“……中华。”
那只被抓着的手在邓靖西弯腰低头去柜台里摸烟时才跟着一起得到解放,烫的感觉混合着黏糊糊的汗一起在他腕上消失,邓靖西摸了烟,从里头退出时又瞥见那一排摆在最外头的心相印,鬼使神差的跟着一起带了包出来放在台面上,将两个东西一起推向凌衡面前,跟打火机放在一起,然后说,一共45。
杨柳沁站在旁边,在凌衡扫码的时候扭头去看了一眼挂在里头墙上,外面看不到的那一打记账本,上头第一行就标着中华的价格,45一包。
赔本老板面部红心不跳,白得了便宜的那个却又好像良心不安得过了头。凌衡看着那包凭空多出来的纸巾,想跟他说句谢谢,但他找不到合适的契机,也觉得很别扭。邓靖西不同于陌生人,也不同于他现在身边常常联系的朋友亲人,他们之间做不到像萍水相逢一样抱着反正以后不会再见的想法任缘分带动话题,更不可能在漫长离开后初相逢的眼下一转眼就自然的变得熟悉。

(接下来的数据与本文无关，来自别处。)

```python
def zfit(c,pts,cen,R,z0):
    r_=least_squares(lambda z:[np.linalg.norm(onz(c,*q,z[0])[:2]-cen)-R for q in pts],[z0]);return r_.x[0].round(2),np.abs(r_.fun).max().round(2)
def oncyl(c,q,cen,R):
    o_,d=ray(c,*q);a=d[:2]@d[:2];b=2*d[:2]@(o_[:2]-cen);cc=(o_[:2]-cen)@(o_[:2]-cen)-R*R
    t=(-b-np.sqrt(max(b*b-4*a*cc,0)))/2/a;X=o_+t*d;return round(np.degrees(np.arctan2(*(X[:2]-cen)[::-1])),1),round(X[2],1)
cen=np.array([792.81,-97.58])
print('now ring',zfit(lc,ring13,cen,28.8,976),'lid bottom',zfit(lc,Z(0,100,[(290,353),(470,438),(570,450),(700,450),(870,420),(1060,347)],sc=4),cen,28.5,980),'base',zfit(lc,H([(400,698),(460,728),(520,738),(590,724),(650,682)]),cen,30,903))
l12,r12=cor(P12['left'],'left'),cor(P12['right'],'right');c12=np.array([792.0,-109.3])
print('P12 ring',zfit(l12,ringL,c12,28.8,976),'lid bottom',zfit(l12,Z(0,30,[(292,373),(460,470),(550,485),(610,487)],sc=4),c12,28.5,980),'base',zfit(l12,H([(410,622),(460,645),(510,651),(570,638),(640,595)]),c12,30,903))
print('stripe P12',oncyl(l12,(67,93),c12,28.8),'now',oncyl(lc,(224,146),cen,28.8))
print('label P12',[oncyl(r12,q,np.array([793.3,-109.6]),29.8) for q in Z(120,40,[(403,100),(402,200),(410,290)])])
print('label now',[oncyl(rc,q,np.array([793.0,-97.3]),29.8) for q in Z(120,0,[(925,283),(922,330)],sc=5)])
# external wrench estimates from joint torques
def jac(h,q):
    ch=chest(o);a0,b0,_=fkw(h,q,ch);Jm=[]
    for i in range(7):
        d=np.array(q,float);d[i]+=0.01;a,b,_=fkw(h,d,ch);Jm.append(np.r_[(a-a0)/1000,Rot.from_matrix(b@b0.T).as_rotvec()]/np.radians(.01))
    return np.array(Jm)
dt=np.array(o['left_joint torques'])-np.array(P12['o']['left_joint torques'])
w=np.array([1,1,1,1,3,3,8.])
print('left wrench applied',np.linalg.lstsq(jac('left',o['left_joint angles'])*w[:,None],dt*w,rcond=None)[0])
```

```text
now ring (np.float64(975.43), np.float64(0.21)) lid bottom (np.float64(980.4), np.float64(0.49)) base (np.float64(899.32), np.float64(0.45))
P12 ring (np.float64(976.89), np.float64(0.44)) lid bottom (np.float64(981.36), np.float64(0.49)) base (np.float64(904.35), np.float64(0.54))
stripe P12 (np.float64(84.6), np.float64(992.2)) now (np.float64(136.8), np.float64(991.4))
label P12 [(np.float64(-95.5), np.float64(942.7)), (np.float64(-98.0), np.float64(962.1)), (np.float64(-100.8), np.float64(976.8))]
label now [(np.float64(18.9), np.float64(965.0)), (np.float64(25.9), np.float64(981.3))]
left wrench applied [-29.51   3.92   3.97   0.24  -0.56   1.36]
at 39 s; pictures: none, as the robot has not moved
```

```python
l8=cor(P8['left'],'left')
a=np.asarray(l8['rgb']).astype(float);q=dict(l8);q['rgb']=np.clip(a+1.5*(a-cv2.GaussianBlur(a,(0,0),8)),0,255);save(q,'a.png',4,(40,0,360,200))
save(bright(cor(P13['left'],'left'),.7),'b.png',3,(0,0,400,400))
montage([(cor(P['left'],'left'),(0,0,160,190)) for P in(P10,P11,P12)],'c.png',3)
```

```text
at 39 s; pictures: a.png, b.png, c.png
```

凌衡意识到,他和邓靖西现在的感觉,比起尴尬,更该叫不熟。
这种陌生的感觉让他陷入难以自拔的迷茫里,他有点难过,原来自己和邓靖西之间也会在某一天突然体会到这种生疏所致的拘束。
“……谢谢。”
付了钱,凌衡下意识想把手机转过来跟他看一眼扫码页面,转到一半又在微信收款45元的提醒音里觉得,他和邓靖西起码不该是顾客和老板的关系,于是他转回手来收东西收手机,把一个揣兜的动作拆解成好多个步骤,撩衣摆,腾裤兜,揣两下,再一样一样放。
他开始塞最后一样的时候,邓靖西终于出声了。
“什么时候开始抽的烟?”
揣到手机的时候,凌衡听见邓靖西隔着柜台问他话。他没抬头,只是停下了动作,自然而然把他主动的部分排除在自己的时间之外。自然平常的寒暄真的就像许多年不见的朋友,凌衡为话题得以延续感到兼容着焦虑的高兴,他抬起头来,一边回答,一边又再次看清了邓靖西的模样。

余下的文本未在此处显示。